Unfortunately, for many drugs there exist few or no effectiveness studies and many efficacy studies. Yet clinicians must decide on treatment for patients who would not have been included in controlled trials and for whom the effectiveness and tolerability of the different drugs are uncertain. Systematic reviews indicate whether or not there exists evidence that drugs differ in their effects in various subgroups of patients, but they do not attempt to set a standard for how results of controlled trials should be applied to patients who would not have been eligible for them. With or without an evidence report, these decisions must be informed by clinical judgment.

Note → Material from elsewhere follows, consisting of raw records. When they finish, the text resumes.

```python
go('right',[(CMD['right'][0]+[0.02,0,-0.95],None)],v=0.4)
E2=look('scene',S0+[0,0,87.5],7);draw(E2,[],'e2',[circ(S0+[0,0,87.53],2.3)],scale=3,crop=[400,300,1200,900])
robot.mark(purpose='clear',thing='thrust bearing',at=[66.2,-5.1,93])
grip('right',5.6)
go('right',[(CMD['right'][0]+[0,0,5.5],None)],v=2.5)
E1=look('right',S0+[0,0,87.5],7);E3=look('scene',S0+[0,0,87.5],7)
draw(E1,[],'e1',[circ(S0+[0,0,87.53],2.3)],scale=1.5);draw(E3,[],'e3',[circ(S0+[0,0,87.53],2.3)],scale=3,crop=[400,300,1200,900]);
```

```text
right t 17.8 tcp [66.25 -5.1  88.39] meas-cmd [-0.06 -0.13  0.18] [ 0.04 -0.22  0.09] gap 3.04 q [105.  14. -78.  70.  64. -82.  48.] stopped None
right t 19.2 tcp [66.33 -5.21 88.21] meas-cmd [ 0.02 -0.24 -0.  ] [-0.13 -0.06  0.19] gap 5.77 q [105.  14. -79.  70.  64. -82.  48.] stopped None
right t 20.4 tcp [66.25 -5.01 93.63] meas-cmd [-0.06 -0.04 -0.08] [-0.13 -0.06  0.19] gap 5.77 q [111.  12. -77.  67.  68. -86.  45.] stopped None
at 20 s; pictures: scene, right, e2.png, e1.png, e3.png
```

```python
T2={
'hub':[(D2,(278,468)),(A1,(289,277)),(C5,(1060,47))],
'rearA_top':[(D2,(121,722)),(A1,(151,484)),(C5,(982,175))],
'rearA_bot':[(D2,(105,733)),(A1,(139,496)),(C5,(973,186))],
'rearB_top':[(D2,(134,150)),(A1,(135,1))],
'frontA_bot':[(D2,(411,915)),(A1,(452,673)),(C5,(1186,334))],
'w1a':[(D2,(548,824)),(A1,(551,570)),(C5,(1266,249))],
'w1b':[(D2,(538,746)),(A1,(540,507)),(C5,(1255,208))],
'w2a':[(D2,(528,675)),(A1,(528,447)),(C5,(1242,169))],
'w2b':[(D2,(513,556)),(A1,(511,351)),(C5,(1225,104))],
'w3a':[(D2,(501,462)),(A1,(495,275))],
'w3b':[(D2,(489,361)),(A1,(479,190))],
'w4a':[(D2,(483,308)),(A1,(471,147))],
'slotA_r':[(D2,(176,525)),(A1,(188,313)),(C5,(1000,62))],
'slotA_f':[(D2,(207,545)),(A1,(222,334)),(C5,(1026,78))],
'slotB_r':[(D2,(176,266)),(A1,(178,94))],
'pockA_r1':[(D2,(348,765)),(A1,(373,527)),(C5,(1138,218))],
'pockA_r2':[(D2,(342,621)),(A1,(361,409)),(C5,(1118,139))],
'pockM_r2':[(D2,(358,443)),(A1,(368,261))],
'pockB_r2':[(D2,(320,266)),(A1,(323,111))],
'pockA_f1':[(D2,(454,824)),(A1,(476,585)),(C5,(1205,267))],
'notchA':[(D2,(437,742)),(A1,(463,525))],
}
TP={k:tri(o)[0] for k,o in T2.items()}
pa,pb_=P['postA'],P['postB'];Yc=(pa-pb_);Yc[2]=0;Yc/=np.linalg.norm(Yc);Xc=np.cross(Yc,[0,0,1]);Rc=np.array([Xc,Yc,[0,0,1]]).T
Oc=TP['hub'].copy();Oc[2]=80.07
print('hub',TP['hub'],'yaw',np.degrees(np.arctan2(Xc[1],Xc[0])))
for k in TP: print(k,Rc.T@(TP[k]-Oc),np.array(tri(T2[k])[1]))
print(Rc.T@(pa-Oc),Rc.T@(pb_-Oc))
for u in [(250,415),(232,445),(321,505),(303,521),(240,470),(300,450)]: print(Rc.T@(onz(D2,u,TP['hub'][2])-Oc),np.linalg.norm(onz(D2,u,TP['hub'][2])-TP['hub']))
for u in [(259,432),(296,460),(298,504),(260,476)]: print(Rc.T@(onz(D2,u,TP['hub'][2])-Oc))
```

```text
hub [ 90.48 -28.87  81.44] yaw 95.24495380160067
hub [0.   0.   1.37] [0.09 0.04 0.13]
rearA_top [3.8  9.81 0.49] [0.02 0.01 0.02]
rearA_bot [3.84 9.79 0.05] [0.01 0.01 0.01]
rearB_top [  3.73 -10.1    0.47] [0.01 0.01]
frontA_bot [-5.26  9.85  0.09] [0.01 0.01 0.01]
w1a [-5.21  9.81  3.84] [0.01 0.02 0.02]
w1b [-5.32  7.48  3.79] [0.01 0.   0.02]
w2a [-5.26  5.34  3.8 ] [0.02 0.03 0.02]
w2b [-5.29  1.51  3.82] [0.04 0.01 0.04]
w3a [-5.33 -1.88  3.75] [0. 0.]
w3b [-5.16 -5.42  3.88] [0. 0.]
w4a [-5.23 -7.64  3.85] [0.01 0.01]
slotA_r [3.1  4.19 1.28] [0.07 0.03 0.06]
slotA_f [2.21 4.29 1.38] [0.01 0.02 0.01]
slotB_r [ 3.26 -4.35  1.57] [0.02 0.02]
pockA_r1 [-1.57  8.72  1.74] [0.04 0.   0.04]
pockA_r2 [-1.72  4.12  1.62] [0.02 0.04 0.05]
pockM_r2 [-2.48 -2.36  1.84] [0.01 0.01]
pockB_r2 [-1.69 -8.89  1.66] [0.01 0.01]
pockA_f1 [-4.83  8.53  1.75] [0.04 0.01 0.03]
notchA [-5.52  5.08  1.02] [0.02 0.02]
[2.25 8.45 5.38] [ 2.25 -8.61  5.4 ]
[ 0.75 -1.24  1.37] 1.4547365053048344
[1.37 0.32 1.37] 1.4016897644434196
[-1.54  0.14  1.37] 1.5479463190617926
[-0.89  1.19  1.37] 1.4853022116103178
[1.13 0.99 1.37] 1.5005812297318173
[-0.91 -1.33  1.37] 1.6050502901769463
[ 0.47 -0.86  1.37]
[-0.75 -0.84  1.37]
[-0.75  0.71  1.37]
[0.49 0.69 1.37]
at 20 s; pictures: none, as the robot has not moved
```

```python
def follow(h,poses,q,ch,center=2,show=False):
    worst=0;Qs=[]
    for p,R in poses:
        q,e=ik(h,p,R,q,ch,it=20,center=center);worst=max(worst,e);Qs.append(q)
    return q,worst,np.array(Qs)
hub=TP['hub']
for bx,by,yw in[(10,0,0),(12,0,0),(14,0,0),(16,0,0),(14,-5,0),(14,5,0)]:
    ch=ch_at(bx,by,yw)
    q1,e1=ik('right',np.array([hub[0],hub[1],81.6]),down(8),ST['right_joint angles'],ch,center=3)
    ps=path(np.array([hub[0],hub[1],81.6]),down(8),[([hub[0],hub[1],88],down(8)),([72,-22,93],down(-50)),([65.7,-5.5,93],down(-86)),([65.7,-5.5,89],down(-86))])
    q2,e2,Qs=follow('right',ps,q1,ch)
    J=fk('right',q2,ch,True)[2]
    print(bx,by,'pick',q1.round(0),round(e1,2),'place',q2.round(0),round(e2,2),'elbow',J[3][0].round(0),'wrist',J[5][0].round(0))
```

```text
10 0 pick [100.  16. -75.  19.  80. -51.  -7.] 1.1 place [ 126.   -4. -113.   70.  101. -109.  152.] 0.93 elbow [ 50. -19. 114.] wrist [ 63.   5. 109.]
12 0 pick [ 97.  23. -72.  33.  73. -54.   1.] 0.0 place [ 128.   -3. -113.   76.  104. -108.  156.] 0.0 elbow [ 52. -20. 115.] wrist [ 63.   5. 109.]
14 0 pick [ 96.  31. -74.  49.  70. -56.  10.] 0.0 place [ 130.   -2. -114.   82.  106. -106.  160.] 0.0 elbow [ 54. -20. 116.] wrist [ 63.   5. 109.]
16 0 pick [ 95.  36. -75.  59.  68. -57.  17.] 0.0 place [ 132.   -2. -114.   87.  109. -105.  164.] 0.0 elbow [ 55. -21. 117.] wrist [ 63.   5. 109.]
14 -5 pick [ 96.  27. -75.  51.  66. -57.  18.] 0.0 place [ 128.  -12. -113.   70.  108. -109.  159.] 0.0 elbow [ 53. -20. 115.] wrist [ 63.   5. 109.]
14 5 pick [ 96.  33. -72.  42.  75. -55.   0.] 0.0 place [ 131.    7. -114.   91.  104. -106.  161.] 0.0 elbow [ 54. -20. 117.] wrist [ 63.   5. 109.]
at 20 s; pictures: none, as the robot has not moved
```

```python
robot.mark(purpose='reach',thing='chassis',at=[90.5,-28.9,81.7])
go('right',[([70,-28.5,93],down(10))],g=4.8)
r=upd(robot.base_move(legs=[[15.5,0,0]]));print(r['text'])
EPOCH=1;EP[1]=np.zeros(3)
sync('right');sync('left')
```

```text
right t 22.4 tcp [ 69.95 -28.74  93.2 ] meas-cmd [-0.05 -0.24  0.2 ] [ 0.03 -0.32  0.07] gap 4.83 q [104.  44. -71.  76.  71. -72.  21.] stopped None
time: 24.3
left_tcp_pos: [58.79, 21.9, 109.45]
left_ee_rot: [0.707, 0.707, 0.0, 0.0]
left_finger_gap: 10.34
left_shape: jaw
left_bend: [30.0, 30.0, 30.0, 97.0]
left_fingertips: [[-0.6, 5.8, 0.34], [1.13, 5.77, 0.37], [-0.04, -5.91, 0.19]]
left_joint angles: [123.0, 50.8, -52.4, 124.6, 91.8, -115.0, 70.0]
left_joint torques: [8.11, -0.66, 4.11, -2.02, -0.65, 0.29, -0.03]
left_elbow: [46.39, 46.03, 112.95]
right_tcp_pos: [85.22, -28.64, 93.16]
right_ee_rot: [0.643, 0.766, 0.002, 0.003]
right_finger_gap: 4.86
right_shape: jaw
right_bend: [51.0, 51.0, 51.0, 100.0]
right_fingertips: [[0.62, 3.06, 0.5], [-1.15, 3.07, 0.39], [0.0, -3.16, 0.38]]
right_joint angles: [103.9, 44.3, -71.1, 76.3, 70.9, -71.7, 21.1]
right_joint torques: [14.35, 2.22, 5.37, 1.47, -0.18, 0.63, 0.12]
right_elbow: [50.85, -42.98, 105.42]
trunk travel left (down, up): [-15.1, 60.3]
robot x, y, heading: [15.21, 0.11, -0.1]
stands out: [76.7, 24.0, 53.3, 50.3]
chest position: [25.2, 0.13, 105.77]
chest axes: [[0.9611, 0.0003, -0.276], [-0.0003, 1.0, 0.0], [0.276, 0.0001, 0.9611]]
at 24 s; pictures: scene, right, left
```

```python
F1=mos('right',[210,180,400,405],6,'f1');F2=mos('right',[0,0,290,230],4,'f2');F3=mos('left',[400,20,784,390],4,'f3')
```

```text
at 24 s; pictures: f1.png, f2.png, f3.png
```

In the context of development of recommendations for clinical practice, systematic reviews are useful because they define the strengths and limits of the evidence, clarifying whether assertions about the value of an intervention are based on strong evidence from clinical studies. By themselves, they do not say what to do. Judgment, reasoning, and applying one’s values under conditions of uncertainty must also play a role in decision making. Users of an evidence report must also keep in mind that not proven does not mean proven not; that is, if the evidence supporting an assertion is insufficient, it does not mean the assertion is untrue. The quality of the evidence on effectiveness is a key component, but not the only component, in making decisions about clinical policy. Additional criteria include acceptability to physicians and patients, potential for unrecognized harm, applicability of the evidence to practice, and consideration of equity and justice.

Scope and Key Questions

The purpose of this review is to compare the benefits and harms of different proton pump inhibitors. The Oregon Evidence-based Practice Center wrote preliminary key questions, identifying the populations, interventions, and outcomes of interest, and, based on these, the eligibility criteria for studies. These were reviewed and revised by representatives of organizations participating in the Drug Effectiveness Review Project. The participating organizations of the Drug Effectiveness Review Project are responsible for ensuring that the scope of the review reflects the populations, drugs, and outcome measures of interest to both clinicians and patients. The participating organizations approved the following key questions to guide Update 5 of this review:

  1. What is the comparative effectiveness of different proton pump inhibitors in patients with symptoms of gastroesophageal reflux disease?
  2. What is the comparative effectiveness of different proton pump inhibitors in treating peptic ulcer and nonsteroidal anti-inflammatory drug-induced ulcer?
  3. What is the comparative effectiveness of different proton pump inhibitors in preventing ulcer in patients taking a nonsteroidal anti-inflammatory drug?
  4. What is the comparative effectiveness of different proton pump inhibitors in eradicating Helicobacter pylori infection?
  5. Is there evidence that a particular treatment strategy is more effective or safer than another (for example, stepping down to a lower dose, treatment as needed compared with daily treatment, high dose compared with standard dose, or switching to an H2 antagonist) for treatment longer than 8 weeks in patients with gastroesophageal reflux disease or ulcer?
  6. What are the comparative safety and adverse events of different proton pump inhibitors in patients being treated for symptoms of gastroesophageal reflux disease, peptic ulcer, and nonsteroidal anti-inflammatory drug-induced ulcer?
  7. Are there subgroups of patients based on demographics, other medications, or comorbidities (including nasogastric tubes and inability to swallow solid oral medication) for which a particular proton pump inhibitor or preparation is more effective or associated with fewer adverse effects?